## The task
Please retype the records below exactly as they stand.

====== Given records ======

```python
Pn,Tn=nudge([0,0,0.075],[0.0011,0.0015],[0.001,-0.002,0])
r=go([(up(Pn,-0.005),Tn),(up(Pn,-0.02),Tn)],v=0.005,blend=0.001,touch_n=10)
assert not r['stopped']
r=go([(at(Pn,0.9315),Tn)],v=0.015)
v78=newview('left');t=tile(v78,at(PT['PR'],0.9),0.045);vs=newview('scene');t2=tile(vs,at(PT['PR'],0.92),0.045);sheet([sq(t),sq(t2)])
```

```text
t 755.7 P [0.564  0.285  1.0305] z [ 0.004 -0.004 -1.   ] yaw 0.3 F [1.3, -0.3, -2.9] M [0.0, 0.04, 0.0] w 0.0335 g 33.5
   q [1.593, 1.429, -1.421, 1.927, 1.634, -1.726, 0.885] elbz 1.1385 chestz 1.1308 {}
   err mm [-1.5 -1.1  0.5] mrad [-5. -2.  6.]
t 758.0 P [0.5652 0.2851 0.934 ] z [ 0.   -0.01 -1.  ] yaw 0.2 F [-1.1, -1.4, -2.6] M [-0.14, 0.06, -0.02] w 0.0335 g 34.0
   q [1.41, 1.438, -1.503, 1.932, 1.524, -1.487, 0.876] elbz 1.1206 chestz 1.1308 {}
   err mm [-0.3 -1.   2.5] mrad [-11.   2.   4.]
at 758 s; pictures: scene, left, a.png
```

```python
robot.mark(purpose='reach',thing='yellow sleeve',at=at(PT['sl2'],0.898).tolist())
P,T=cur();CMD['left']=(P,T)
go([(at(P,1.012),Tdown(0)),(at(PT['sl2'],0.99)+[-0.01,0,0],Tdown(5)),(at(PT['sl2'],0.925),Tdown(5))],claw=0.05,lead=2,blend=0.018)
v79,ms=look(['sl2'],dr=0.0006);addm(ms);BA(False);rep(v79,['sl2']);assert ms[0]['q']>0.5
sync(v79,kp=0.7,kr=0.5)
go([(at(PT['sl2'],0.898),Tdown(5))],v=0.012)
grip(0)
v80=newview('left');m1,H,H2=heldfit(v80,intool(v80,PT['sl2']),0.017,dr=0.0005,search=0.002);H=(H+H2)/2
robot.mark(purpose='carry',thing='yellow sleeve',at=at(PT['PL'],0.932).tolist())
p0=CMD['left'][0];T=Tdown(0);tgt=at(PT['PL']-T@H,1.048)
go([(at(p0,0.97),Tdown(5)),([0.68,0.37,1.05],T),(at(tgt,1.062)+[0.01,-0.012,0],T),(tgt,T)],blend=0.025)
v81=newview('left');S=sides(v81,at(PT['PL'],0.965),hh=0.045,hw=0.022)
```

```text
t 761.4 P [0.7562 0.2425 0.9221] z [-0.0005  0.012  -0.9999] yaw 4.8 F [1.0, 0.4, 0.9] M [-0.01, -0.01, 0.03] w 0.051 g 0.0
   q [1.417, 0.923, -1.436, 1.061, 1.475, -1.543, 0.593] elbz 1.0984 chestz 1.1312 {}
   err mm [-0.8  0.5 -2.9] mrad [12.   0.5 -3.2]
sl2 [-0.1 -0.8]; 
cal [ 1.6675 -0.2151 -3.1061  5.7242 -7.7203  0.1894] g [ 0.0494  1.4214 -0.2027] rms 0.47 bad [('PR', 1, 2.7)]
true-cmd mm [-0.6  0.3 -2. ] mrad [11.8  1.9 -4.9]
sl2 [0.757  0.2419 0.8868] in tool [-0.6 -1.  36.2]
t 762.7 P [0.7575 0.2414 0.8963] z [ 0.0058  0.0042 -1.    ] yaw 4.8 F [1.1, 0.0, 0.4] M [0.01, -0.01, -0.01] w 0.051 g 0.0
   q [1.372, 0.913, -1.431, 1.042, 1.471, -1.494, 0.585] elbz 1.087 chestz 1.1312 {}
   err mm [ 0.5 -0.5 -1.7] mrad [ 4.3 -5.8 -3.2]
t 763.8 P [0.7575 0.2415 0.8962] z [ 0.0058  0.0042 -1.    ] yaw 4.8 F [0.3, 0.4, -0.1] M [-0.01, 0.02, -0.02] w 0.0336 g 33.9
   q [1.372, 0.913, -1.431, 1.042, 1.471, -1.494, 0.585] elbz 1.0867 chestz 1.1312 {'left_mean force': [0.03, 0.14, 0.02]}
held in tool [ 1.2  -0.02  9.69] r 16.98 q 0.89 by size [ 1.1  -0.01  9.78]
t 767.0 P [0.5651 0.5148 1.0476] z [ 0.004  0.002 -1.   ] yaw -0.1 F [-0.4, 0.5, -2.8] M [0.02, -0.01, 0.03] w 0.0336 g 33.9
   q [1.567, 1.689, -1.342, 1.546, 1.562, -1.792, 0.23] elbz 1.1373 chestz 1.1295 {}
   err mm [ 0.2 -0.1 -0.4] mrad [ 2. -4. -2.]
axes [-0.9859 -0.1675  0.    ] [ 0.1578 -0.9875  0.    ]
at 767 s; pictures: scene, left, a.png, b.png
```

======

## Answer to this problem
```python
Pn,Tn=nudge([0,0,0.075],[0.0011,0.0015],[0.001,-0.002,0])
r=go([(up(Pn,-0.005),Tn),(up(Pn,-0.02),Tn)],v=0.005,blend=0.001,touch_n=10)
assert not r['stopped']
r=go([(at(Pn,0.9315),Tn)],v=0.015)
v78=newview('left');t=tile(v78,at(PT['PR'],0.9),0.045);vs=newview('scene');t2=tile(vs,at(PT['PR'],0.92),0.045);sheet([sq(t),sq(t2)])
```

```text
t 755.7 P [0.564  0.285  1.0305] z [ 0.004 -0.004 -1.   ] yaw 0.3 F [1.3, -0.3, -2.9] M [0.0, 0.04, 0.0] w 0.0335 g 33.5
   q [1.593, 1.429, -1.421, 1.927, 1.634, -1.726, 0.885] elbz 1.1385 chestz 1.1308 {}
   err mm [-1.5 -1.1  0.5] mrad [-5. -2.  6.]
t 758.0 P [0.5652 0.2851 0.934 ] z [ 0.   -0.01 -1.  ] yaw 0.2 F [-1.1, -1.4, -2.6] M [-0.14, 0.06, -0.02] w 0.0335 g 34.0
   q [1.41, 1.438, -1.503, 1.932, 1.524, -1.487, 0.876] elbz 1.1206 chestz 1.1308 {}
   err mm [-0.3 -1.   2.5] mrad [-11.   2.   4.]
at 758 s; pictures: scene, left, a.png
```

```python
robot.mark(purpose='reach',thing='yellow sleeve',at=at(PT['sl2'],0.898).tolist())
P,T=cur();CMD['left']=(P,T)
go([(at(P,1.012),Tdown(0)),(at(PT['sl2'],0.99)+[-0.01,0,0],Tdown(5)),(at(PT['sl2'],0.925),Tdown(5))],claw=0.05,lead=2,blend=0.018)
v79,ms=look(['sl2'],dr=0.0006);addm(ms);BA(False);rep(v79,['sl2']);assert ms[0]['q']>0.5
sync(v79,kp=0.7,kr=0.5)
go([(at(PT['sl2'],0.898),Tdown(5))],v=0.012)
grip(0)
v80=newview('left');m1,H,H2=heldfit(v80,intool(v80,PT['sl2']),0.017,dr=0.0005,search=0.002);H=(H+H2)/2
robot.mark(purpose='carry',thing='yellow sleeve',at=at(PT['PL'],0.932).tolist())
p0=CMD['left'][0];T=Tdown(0);tgt=at(PT['PL']-T@H,1.048)
go([(at(p0,0.97),Tdown(5)),([0.68,0.37,1.05],T),(at(tgt,1.062)+[0.01,-0.012,0],T),(tgt,T)],blend=0.025)
v81=newview('left');S=sides(v81,at(PT['PL'],0.965),hh=0.045,hw=0.022)
```

```text
t 761.4 P [0.7562 0.2425 0.9221] z [-0.0005  0.012  -0.9999] yaw 4.8 F [1.0, 0.4, 0.9] M [-0.01, -0.01, 0.03] w 0.051 g 0.0
   q [1.417, 0.923, -1.436, 1.061, 1.475, -1.543, 0.593] elbz 1.0984 chestz 1.1312 {}
   err mm [-0.8  0.5 -2.9] mrad [12.   0.5 -3.2]
sl2 [-0.1 -0.8]; 
cal [ 1.6675 -0.2151 -3.1061  5.7242 -7.7203  0.1894] g [ 0.0494  1.4214 -0.2027] rms 0.47 bad [('PR', 1, 2.7)]
true-cmd mm [-0.6  0.3 -2. ] mrad [11.8  1.9 -4.9]
sl2 [0.757  0.2419 0.8868] in tool [-0.6 -1.  36.2]
t 762.7 P [0.7575 0.2414 0.8963] z [ 0.0058  0.0042 -1.    ] yaw 4.8 F [1.1, 0.0, 0.4] M [0.01, -0.01, -0.01] w 0.051 g 0.0
   q [1.372, 0.913, -1.431, 1.042, 1.471, -1.494, 0.585] elbz 1.087 chestz 1.1312 {}
   err mm [ 0.5 -0.5 -1.7] mrad [ 4.3 -5.8 -3.2]
t 763.8 P [0.7575 0.2415 0.8962] z [ 0.0058  0.0042 -1.    ] yaw 4.8 F [0.3, 0.4, -0.1] M [-0.01, 0.02, -0.02] w 0.0336 g 33.9
   q [1.372, 0.913, -1.431, 1.042, 1.471, -1.494, 0.585] elbz 1.0867 chestz 1.1312 {'left_mean force': [0.03, 0.14, 0.02]}
held in tool [ 1.2  -0.02  9.69] r 16.98 q 0.89 by size [ 1.1  -0.01  9.78]
t 767.0 P [0.5651 0.5148 1.0476] z [ 0.004  0.002 -1.   ] yaw -0.1 F [-0.4, 0.5, -2.8] M [0.02, -0.01, 0.03] w 0.0336 g 33.9
   q [1.567, 1.689, -1.342, 1.546, 1.562, -1.792, 0.23] elbz 1.1373 chestz 1.1295 {}
   err mm [ 0.2 -0.1 -0.4] mrad [ 2. -4. -2.]
axes [-0.9859 -0.1675  0.    ] [ 0.1578 -0.9875  0.    ]
at 767 s; pictures: scene, left, a.png, b.png
```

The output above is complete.